- Directed by: Robin Melanie Leacock
- Country of origin: United States
- Original language: English

Original release
- Network: We TV
- Release: April 2002

= It Girls =

2002 American television film

It Girls is a feature documentary film directed by Robin Melanie Leacock that aired on the Women's Entertainment channel on April 2 and 7 2002. It features wealthy socialites including Casey Johnson, Elisabeth Kieselstein-Cord and Nicky Hilton, as well as appearances by Diane Von Furstenberg, Marisa Berenson and other women. It was filmed in Manhattan during New York Fashion Week. The film's premise is that anyone can be an it girl. In the documentary, von Furstenberg says "It's really about being a forever girl!"

==Critical response==
Roger Friedman, writing for Fox News, said that this was a "numbingly mesmerizing documentary" in which "You have rarely seen such a collection of vacuous and tiresome people". He complains that "the 'It Girls' of 2002... are an inarticulate and alarming lot of long legged blondes without a thought in their heads".

Mary Robbins, in the New York Times, wrote that the film suffered from poor timing, because the bad economic conditions at the time had "made expensive parties, and girls who were famous for nothing, less and less appealing."
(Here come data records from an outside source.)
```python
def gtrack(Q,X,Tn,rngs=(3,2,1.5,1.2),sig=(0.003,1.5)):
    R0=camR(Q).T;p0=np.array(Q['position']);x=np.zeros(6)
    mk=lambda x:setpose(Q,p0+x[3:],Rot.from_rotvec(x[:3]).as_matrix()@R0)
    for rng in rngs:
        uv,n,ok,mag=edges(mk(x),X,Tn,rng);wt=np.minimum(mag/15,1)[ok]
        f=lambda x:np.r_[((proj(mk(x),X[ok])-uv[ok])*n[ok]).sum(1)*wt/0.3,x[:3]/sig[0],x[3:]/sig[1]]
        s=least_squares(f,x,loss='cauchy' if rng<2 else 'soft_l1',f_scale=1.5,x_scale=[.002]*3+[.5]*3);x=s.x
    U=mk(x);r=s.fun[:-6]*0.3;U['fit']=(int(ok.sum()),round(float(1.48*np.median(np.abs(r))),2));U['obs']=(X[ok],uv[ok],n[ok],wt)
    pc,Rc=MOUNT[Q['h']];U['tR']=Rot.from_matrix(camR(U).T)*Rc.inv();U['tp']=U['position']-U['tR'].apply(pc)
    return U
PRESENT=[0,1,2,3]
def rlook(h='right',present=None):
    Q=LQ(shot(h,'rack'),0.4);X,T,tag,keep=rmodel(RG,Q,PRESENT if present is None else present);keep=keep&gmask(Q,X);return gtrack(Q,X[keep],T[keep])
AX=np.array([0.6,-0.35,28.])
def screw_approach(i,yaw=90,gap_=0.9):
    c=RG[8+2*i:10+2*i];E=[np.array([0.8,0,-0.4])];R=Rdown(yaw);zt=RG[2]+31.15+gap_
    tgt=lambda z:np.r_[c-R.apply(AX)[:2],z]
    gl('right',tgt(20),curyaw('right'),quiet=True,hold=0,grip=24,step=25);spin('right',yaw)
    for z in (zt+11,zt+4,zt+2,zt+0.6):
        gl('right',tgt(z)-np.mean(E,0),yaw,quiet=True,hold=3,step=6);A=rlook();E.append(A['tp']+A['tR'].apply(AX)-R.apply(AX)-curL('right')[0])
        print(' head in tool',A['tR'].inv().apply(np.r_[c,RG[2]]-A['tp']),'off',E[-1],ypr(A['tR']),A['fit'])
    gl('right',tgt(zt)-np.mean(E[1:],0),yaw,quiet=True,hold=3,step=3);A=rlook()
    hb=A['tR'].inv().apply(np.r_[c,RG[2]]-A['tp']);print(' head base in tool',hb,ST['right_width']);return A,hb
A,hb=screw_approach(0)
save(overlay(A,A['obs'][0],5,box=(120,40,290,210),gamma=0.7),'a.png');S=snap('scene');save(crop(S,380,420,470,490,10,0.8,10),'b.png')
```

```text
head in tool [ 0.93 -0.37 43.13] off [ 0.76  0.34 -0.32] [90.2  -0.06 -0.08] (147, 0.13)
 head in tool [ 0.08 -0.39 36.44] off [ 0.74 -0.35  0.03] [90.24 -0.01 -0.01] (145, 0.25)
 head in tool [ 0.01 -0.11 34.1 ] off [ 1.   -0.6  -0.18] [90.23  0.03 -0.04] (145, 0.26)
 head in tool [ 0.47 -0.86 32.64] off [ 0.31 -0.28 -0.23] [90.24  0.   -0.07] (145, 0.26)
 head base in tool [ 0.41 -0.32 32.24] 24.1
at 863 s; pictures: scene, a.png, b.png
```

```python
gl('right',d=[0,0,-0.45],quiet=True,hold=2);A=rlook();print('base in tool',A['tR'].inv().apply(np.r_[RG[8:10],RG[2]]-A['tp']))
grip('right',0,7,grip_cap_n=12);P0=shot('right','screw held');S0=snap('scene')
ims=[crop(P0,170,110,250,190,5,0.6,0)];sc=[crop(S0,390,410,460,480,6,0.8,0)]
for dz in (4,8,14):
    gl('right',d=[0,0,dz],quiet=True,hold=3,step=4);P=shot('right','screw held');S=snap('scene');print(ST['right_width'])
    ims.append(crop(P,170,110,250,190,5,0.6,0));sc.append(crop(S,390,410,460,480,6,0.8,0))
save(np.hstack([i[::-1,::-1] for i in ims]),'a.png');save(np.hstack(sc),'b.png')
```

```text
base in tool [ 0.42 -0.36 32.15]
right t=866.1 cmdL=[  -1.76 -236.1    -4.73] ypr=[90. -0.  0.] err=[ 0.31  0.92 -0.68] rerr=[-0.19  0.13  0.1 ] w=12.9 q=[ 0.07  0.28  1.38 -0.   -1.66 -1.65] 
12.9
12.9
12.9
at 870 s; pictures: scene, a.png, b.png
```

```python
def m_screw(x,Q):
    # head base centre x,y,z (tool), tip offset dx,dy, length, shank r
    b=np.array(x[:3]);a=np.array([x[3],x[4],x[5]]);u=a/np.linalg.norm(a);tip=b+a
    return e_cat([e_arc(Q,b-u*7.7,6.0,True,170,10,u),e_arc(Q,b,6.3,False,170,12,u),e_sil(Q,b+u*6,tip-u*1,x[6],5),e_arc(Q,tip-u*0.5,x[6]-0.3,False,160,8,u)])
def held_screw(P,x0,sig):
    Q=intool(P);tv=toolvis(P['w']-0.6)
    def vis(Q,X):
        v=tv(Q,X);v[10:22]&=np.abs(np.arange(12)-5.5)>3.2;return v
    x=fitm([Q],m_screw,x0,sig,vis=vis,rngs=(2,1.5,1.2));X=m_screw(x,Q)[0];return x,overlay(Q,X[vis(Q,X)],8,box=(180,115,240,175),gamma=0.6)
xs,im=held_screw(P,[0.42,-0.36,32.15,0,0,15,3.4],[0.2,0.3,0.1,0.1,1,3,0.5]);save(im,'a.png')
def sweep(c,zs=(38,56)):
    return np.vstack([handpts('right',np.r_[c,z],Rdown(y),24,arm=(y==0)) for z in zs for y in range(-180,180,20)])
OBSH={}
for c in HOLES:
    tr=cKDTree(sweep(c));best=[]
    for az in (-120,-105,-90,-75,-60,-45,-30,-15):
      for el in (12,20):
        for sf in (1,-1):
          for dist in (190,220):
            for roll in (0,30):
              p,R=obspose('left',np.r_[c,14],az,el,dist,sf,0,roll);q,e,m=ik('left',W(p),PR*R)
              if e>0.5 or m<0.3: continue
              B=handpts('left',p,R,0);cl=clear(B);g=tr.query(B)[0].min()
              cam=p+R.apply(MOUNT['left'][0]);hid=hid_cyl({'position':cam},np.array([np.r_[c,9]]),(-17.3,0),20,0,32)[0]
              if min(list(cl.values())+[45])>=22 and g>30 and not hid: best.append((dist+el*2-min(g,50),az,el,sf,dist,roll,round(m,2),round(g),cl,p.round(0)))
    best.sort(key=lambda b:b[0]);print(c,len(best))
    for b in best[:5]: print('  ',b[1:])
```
A reviewer for the Baltimore Sun wrote: "As if high school social castes weren't traumatic enough. This "documentary" allegedly attempts to explore the new It Girl, but really reminds us that the hierarchy we like to think we left behind in high school is alive and kicking in the adult world." and "Even with its occasional snarky snippets, the show can be hard to endure for those of us among the proletariat. But after a while, the documentary begins to resemble a drama, and the Hilton girls and their beautiful friends become mere characters in a nouveau Restoration comedy -- School for Scandal meets Page Six."